Texte lu par Hemingway :  

 

http://www.nobelprize.org/nobel_prizes/literature/laureates/1954/hemingway-speech.html

 

NOTES  zé BONUS

 

(1)- « Même s’il avait été en parfaite santé, je doute fort qu’il s’y serait rendu. Ernest n’avait fait que de très rares apparitions en public dans sa vie, tant à cause de sa grande timidité que de sa haine farouche du smoking. « J ‘espère n’avoir jamais à m’habiller plus cérémonieusement qu’en enfilant des sous-vêtements », me dit-il un jour. (A.A.Hotchner, Papa Hemingway, Calmann-Lévy, 1999). Car il n’en portait (presque) jamais.  

 

Il n’avait pas non plus assisté à des cérémonies antérieures de remise de prix : la médaille d’or du Limited Editions Club en novembre 1941, le prix Pulitzer  en mai 53,  le prix du mérite de l’Académie américaine des Arts en avril 54. [Mais il ne bouda pratiquement jamais les remises  de récompenses à Cuba (il est vrai moins formelles et plus arrosées), où il était l’homme le plus illustre : médaille d’honneur cubaine en 52,  l’ordre national « Carlos Manuel de Céspedes »  en 54, l’ordre de San Cristobal de La Habana en novembre 55. Quant à l’hommage du 13 août 56, le plus populaire, il ne pouvait qu’être présent [la suite dans un prochain n° de CubaCoop]

   

 

 

(2)- L’enregistrement a été fait dans l’après midi du 30/11 par le chargé d’affaires  de l’ambassade US à La Havane.
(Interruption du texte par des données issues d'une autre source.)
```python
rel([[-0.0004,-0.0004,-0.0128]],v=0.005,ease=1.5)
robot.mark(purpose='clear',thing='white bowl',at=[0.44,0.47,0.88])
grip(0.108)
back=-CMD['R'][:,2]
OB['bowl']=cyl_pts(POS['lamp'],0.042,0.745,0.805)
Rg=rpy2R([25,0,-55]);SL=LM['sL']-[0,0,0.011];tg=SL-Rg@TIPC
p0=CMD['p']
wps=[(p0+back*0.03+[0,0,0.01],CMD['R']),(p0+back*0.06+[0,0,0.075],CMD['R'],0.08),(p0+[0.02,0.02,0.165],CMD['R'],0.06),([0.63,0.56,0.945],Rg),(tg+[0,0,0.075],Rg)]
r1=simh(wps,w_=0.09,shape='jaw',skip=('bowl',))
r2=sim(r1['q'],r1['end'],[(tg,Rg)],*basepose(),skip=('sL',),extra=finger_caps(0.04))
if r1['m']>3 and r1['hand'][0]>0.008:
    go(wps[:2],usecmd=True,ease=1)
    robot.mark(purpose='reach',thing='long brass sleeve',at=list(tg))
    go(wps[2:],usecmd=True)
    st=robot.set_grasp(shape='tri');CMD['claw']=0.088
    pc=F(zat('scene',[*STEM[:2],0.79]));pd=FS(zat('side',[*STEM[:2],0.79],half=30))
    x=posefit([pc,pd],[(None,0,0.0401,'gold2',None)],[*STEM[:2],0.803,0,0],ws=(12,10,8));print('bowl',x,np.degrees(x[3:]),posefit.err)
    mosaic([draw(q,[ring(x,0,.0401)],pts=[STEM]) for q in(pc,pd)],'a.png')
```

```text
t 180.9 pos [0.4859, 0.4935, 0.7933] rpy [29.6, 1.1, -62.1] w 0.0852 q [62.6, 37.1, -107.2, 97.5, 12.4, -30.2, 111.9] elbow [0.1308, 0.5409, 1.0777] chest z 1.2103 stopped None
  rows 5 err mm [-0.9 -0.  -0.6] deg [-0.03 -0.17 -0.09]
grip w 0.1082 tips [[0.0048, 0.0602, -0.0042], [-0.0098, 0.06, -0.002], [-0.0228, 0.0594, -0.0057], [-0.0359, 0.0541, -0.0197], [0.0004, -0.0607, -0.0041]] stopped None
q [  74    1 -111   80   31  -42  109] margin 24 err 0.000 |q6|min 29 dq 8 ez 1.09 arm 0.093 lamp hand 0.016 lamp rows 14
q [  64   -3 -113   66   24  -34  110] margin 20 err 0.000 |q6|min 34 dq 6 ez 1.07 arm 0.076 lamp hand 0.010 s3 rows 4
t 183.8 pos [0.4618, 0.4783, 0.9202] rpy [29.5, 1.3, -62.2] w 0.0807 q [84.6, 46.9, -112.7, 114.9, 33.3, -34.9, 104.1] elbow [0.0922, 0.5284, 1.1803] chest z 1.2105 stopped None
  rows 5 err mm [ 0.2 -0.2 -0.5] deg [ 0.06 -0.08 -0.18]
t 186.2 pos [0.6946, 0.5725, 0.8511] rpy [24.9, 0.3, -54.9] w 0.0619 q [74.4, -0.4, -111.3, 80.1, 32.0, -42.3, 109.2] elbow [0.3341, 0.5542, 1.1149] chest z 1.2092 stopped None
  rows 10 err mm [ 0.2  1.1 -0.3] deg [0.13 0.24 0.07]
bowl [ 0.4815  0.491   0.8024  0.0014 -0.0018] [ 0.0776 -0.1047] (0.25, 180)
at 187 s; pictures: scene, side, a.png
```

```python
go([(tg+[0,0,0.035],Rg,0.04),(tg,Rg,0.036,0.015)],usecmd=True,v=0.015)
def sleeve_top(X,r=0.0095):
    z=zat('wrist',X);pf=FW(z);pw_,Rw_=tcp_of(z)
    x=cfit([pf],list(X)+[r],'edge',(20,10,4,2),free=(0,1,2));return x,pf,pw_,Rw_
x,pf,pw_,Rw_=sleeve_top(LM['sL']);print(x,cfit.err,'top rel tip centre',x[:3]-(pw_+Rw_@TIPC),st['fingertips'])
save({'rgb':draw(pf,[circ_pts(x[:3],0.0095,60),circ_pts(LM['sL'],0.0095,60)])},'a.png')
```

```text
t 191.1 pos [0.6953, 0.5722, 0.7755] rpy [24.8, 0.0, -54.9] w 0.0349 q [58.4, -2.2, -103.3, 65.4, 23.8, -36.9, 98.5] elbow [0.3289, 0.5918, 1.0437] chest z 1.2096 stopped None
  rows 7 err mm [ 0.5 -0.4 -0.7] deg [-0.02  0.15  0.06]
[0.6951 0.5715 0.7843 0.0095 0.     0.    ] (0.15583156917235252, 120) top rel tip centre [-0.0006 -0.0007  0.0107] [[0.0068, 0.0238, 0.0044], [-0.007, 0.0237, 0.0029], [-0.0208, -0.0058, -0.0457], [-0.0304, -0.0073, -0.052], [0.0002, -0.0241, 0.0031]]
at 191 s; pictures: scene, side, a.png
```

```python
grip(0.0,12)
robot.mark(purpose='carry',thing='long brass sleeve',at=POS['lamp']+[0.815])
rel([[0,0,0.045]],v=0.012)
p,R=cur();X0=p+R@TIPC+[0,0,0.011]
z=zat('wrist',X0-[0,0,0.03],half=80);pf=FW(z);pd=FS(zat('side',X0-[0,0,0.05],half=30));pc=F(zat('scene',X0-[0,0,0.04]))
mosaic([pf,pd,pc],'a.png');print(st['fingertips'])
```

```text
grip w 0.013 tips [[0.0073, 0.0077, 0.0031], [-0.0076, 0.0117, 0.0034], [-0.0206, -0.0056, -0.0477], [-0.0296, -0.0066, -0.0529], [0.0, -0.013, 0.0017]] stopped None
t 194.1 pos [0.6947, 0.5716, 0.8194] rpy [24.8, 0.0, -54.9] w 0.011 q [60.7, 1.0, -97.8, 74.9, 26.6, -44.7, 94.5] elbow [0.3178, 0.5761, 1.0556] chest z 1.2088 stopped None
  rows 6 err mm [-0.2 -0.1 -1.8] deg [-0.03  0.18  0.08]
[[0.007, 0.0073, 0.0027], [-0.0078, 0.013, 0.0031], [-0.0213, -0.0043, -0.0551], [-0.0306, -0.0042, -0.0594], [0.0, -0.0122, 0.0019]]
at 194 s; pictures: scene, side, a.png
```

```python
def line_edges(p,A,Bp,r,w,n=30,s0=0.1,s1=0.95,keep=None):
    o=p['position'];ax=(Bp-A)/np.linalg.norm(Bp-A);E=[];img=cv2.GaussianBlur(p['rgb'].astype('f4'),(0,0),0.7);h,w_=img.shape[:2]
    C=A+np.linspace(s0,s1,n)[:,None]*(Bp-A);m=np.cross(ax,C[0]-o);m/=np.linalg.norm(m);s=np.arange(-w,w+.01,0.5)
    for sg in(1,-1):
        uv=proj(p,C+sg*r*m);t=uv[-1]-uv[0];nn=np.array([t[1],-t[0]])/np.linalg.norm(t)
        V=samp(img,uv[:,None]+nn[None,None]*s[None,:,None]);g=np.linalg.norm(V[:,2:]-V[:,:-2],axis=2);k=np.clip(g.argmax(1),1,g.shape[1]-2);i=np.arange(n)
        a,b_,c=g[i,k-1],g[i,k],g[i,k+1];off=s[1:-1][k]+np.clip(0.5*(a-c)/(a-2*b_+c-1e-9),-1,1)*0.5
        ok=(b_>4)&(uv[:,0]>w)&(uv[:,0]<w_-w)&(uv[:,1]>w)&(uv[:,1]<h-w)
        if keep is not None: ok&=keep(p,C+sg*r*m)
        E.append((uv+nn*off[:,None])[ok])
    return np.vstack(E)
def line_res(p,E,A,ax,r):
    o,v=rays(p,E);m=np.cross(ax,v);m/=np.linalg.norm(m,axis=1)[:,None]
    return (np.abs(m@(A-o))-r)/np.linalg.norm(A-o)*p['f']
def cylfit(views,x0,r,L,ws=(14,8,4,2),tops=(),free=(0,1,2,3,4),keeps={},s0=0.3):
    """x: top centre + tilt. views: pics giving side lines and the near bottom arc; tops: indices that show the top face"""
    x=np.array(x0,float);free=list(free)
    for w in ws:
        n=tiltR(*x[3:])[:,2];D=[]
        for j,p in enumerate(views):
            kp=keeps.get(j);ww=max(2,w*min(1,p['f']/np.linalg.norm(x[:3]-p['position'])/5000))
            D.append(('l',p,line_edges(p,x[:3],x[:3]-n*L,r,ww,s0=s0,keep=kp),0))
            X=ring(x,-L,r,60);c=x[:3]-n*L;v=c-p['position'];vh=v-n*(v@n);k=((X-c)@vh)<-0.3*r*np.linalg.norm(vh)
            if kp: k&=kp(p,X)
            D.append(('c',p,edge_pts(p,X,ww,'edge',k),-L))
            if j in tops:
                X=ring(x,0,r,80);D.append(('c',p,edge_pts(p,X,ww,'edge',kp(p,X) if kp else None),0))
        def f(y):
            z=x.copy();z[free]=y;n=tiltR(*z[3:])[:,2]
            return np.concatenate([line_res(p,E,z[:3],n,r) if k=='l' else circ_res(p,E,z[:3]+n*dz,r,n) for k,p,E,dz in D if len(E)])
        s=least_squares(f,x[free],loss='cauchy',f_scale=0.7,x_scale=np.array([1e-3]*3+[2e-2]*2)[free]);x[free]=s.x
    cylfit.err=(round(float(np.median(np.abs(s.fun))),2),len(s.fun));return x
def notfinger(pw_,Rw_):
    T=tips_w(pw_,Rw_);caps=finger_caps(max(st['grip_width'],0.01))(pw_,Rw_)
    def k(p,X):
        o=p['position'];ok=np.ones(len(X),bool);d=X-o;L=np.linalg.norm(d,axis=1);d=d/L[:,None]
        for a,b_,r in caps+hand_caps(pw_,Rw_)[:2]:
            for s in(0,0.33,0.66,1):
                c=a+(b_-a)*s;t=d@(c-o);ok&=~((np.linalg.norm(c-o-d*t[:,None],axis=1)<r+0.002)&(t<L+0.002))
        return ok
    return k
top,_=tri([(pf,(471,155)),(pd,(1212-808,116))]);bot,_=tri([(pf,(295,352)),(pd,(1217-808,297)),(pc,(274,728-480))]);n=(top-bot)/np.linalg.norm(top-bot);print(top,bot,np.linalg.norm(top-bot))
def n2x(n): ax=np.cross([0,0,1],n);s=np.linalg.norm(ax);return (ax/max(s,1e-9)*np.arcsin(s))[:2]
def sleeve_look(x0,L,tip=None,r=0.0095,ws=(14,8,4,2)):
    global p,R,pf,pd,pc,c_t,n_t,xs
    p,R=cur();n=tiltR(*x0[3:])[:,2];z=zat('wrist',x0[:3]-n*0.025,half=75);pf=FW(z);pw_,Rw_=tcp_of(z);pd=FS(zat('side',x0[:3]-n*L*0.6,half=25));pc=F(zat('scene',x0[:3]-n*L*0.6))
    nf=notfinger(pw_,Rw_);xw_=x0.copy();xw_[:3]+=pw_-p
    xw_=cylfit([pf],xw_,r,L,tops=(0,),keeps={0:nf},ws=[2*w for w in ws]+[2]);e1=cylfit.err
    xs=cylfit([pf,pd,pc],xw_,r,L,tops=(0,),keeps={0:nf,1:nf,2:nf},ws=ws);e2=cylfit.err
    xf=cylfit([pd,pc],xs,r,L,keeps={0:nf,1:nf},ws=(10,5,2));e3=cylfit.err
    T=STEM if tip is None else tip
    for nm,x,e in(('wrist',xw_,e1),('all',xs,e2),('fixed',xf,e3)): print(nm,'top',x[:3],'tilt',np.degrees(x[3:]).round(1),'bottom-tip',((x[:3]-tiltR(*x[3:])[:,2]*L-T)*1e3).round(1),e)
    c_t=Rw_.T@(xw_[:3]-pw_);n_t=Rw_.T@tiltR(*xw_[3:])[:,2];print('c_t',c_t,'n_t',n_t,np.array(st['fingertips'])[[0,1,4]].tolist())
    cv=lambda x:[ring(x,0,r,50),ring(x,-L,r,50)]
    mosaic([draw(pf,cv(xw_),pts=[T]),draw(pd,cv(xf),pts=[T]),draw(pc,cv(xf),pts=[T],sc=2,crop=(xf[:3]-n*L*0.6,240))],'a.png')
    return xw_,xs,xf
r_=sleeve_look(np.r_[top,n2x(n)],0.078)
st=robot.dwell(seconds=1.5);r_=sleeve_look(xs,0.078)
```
Le lendemain  il était envoyé à son collègue Abbott à Stockholm,  pour aussi « être remis en temps utile à la Radio suédoise » 

 

(3)- La teneur et la brièveté de ce texte ne peuvent être dissociés  de la citation officielle du comité du prix Nobel. Hem en fut mécontent. La citation « l’agaça prodigieusement » (Kenneth S.Lynn, KSL, « Hemingway », Ed.Payot, 1990).Elle rendit bien justice à « sa puissante maîtrise de style dans l'art de la narration moderne, telle qu'il l'a récemment illustrée dans Le Vieil Homme et la mer... », mais la citation indiquait plus loin que « les premiers écrits de Hemingway [les meilleurs en fait] comprennent des passages brutaux, cyniques et cruels qui peuvent sembler en désaccord avec les exigences du prix Nobel d'une œuvre de tendance idéaliste »

Une fois de plus le mythe Hemingway l’emportait sur une lecture attentive de l’œuvre (KSL)  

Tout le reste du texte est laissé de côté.